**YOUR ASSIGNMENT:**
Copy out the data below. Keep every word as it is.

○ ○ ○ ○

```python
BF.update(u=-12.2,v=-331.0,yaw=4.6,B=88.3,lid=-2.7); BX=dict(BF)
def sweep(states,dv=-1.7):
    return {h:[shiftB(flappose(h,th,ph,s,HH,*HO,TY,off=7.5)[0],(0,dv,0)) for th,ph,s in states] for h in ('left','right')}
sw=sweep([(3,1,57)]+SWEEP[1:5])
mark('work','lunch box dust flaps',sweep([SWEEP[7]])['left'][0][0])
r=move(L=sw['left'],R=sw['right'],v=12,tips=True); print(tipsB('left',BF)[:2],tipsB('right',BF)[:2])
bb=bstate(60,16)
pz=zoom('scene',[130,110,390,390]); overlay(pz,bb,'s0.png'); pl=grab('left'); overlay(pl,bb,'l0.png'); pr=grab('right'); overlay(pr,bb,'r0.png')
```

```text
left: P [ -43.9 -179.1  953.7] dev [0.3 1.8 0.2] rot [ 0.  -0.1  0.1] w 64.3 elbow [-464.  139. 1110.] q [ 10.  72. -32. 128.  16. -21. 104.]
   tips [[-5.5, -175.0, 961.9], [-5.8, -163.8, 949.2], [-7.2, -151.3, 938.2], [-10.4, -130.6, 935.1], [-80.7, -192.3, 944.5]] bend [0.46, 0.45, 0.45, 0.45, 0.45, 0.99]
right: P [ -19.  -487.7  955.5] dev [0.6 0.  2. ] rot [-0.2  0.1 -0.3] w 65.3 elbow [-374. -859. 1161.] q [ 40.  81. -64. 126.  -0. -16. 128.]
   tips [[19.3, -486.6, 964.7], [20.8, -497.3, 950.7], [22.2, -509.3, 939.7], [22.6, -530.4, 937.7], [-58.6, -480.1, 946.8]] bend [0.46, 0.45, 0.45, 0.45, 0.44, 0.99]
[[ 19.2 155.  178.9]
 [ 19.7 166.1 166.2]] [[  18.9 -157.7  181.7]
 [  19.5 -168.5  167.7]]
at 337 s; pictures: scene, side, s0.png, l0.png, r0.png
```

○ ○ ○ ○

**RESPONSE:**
```python
BF.update(u=-12.2,v=-331.0,yaw=4.6,B=88.3,lid=-2.7); BX=dict(BF)
def sweep(states,dv=-1.7):
    return {h:[shiftB(flappose(h,th,ph,s,HH,*HO,TY,off=7.5)[0],(0,dv,0)) for th,ph,s in states] for h in ('left','right')}
sw=sweep([(3,1,57)]+SWEEP[1:5])
mark('work','lunch box dust flaps',sweep([SWEEP[7]])['left'][0][0])
r=move(L=sw['left'],R=sw['right'],v=12,tips=True); print(tipsB('left',BF)[:2],tipsB('right',BF)[:2])
bb=bstate(60,16)
pz=zoom('scene',[130,110,390,390]); overlay(pz,bb,'s0.png'); pl=grab('left'); overlay(pl,bb,'l0.png'); pr=grab('right'); overlay(pr,bb,'r0.png')
```

```text
left: P [ -43.9 -179.1  953.7] dev [0.3 1.8 0.2] rot [ 0.  -0.1  0.1] w 64.3 elbow [-464.  139. 1110.] q [ 10.  72. -32. 128.  16. -21. 104.]
   tips [[-5.5, -175.0, 961.9], [-5.8, -163.8, 949.2], [-7.2, -151.3, 938.2], [-10.4, -130.6, 935.1], [-80.7, -192.3, 944.5]] bend [0.46, 0.45, 0.45, 0.45, 0.45, 0.99]
right: P [ -19.  -487.7  955.5] dev [0.6 0.  2. ] rot [-0.2  0.1 -0.3] w 65.3 elbow [-374. -859. 1161.] q [ 40.  81. -64. 126.  -0. -16. 128.]
   tips [[19.3, -486.6, 964.7], [20.8, -497.3, 950.7], [22.2, -509.3, 939.7], [22.6, -530.4, 937.7], [-58.6, -480.1, 946.8]] bend [0.46, 0.45, 0.45, 0.45, 0.44, 0.99]
[[ 19.2 155.  178.9]
 [ 19.7 166.1 166.2]] [[  18.9 -157.7  181.7]
 [  19.5 -168.5  167.7]]
at 337 s; pictures: scene, side, s0.png, l0.png, r0.png
```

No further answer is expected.